Flexor and Extensor Ankle Afferents Broadly Innervate Locomotor Spinal Shox2 Neurons and Induce Similar Effects in Neonatal Mice.

Central pattern generators (CPGs) in the thoracolumbar spinal cord generate the basic hindlimb locomotor pattern. The locomotor CPG integrates descending commands and sensory information from the periphery to activate, modulate and halt the rhythmic program. General CPG function and response to sensory perturbations are well described in cat and rat models. In mouse, roles for many genetically identified spinal interneurons have been inferred from locomotor alterations following population deletion or modulation.
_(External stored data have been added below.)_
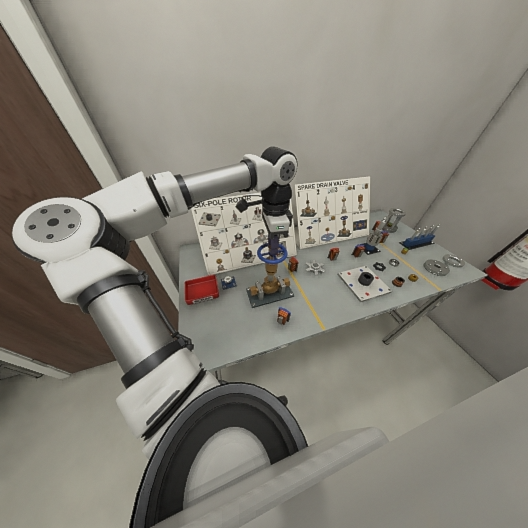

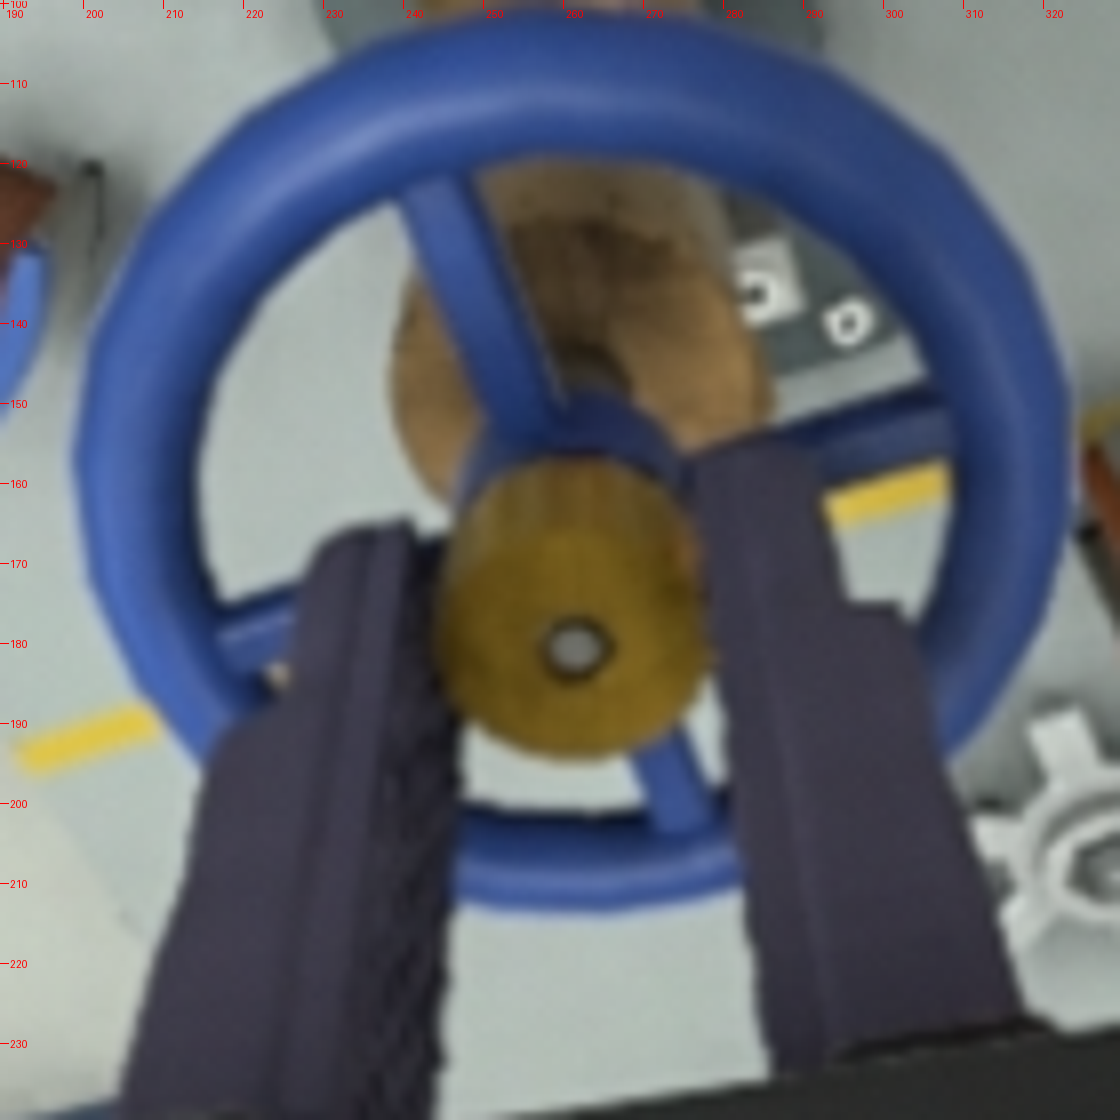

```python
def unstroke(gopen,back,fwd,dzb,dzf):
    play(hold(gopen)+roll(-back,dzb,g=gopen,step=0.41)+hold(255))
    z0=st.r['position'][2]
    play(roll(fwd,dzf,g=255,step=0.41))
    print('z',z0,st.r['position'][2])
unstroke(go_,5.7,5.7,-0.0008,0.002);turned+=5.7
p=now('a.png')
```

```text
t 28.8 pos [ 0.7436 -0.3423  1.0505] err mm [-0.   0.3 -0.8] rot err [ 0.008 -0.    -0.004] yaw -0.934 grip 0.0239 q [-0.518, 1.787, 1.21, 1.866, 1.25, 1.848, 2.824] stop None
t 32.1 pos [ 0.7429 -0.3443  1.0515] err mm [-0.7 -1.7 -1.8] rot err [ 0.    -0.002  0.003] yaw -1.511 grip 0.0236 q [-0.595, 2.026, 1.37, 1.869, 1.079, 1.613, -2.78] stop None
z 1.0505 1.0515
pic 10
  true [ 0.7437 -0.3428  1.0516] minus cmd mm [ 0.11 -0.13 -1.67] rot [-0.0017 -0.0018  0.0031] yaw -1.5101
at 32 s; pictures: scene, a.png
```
However, the organization of afferent input to specific genetically identified populations of spinal CPG interneurons in mouse remains comparatively less resolved. Here, we focused on a population of CPG neurons marked by the transcription factor Shox2. To directly test integration of afferent signaling by Shox2 neurons, sensory afferents were stimulated during patch clamp recordings of Shox2 neurons in isolated spinal cord preparations from neonatal mice. Shox2 neurons broadly displayed afferent-evoked currents at multiple segmental levels, particularly from caudal dorsal roots innervating distal hindlimb joints. As dorsal root stimulation may activate both flexor- and extensor-related afferents, preparations preserving peripheral nerves were used to provide more specific activation of ankle afferents. We found that both flexor- and extensor-related afferent stimulation were likely to evoke similar currents in a given Shox2 neuron, as assessed by response polarity, latency, duration and amplitude. It has been proposed that Shox2 neurons can be divided into neurons which contribute to rhythm generation and neurons that are premotor by the absence and presence of the V2a marker Chx10, respectively. Response to afferent stimulation did not differ based on Chx10 expression. Although currents evoked in response to flexor and extensor afferent activation did not follow expected functional antagonism, they were consistent with the observation that stimulation of flexor- and extensor-related afferents both reset the phase of ongoing fictive locomotion to flexion in neonatal mice. Together, the data suggest that Shox2 neurons are interposed in multiple sensory pathways and low threshold proprioceptive input reinforces sensory perturbation of ongoing locomotion by similarly activating or inhibiting both the rhythm and patterning layers of the CPG.